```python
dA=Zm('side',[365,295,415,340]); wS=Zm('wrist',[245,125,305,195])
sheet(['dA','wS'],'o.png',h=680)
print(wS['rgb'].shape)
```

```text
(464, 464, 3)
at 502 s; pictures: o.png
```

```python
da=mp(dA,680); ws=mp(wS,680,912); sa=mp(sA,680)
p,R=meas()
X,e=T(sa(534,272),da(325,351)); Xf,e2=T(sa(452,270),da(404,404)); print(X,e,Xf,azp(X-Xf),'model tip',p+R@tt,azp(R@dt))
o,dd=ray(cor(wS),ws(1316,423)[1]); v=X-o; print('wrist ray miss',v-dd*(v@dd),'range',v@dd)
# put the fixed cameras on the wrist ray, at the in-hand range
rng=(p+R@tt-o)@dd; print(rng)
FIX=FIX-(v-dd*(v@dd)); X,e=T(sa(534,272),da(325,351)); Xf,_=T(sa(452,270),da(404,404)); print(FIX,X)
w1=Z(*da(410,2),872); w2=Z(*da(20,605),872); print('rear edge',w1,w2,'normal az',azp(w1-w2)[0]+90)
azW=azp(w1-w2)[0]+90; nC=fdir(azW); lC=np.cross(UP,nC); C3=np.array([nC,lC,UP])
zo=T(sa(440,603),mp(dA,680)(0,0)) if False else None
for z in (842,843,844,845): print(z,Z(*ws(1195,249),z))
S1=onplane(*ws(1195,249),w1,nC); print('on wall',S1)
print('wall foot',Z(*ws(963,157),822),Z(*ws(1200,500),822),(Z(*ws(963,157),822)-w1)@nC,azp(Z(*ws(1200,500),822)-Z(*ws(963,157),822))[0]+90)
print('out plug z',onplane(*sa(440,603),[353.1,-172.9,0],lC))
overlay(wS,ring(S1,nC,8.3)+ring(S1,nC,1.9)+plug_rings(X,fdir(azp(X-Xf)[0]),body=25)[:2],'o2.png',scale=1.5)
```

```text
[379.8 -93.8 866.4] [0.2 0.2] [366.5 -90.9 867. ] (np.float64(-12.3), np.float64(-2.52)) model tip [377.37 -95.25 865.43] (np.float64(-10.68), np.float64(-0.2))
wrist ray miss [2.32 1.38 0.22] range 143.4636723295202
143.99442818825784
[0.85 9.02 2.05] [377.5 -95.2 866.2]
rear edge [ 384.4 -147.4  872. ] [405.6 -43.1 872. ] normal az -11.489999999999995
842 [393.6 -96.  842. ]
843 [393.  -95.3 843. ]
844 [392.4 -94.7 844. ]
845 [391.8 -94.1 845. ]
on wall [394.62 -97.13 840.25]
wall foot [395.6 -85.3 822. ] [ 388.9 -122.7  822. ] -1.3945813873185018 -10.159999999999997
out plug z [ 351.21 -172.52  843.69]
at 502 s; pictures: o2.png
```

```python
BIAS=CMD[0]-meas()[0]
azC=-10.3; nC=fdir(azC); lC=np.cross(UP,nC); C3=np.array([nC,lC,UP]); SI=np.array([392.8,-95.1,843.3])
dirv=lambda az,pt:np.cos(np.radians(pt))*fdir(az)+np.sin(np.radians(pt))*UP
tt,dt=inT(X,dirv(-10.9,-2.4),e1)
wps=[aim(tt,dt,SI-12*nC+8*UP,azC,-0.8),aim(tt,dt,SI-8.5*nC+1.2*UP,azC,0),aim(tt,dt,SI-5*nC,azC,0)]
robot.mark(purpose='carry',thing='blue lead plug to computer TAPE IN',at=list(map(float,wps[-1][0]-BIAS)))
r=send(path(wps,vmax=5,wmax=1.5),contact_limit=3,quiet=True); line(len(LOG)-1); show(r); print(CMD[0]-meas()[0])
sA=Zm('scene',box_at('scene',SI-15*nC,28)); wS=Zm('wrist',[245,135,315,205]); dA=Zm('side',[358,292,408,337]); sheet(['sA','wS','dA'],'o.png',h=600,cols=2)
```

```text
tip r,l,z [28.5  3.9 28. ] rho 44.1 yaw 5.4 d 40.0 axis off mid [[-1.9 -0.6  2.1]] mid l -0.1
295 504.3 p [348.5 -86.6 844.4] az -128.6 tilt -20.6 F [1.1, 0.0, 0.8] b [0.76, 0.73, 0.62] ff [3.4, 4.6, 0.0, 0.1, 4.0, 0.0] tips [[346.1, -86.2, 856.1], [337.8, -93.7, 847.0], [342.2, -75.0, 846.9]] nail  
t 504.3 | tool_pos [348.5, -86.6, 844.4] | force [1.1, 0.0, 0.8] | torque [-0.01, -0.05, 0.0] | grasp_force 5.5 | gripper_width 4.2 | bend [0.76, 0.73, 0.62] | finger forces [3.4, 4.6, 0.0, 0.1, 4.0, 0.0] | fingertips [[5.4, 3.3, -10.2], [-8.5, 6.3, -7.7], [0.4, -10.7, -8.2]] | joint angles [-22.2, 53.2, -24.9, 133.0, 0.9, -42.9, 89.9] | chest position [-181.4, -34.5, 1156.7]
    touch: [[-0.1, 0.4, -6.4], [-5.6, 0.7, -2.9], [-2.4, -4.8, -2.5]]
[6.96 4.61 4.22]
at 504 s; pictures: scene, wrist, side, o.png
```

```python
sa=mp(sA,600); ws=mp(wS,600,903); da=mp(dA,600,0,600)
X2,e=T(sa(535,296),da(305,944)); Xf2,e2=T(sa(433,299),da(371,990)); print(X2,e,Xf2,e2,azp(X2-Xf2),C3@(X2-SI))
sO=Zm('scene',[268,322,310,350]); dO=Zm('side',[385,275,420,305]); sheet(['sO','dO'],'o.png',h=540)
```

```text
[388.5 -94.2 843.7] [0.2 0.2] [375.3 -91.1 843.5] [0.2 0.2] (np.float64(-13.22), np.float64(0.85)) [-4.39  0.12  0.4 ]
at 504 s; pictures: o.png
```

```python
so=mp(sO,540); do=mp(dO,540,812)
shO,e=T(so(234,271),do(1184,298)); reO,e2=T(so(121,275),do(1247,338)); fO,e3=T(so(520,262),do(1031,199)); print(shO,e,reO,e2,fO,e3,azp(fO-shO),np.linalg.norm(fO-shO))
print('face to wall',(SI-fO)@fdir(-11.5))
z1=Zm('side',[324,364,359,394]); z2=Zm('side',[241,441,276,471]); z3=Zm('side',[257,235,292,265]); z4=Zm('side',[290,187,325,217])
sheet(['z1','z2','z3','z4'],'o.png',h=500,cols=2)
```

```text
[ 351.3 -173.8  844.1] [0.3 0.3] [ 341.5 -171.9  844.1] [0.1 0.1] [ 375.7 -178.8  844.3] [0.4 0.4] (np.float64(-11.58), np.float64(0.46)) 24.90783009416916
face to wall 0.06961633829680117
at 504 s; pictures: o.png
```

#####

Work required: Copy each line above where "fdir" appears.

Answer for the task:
azW=azp(w1-w2)[0]+90; nC=fdir(azW); lC=np.cross(UP,nC); C3=np.array([nC,lC,UP])
overlay(wS,ring(S1,nC,8.3)+ring(S1,nC,1.9)+plug_rings(X,fdir(azp(X-Xf)[0]),body=25)[:2],'o2.png',scale=1.5)
azC=-10.3; nC=fdir(azC); lC=np.cross(UP,nC); C3=np.array([nC,lC,UP]); SI=np.array([392.8,-95.1,843.3])
dirv=lambda az,pt:np.cos(np.radians(pt))*fdir(az)+np.sin(np.radians(pt))*UP
print('face to wall',(SI-fO)@fdir(-11.5))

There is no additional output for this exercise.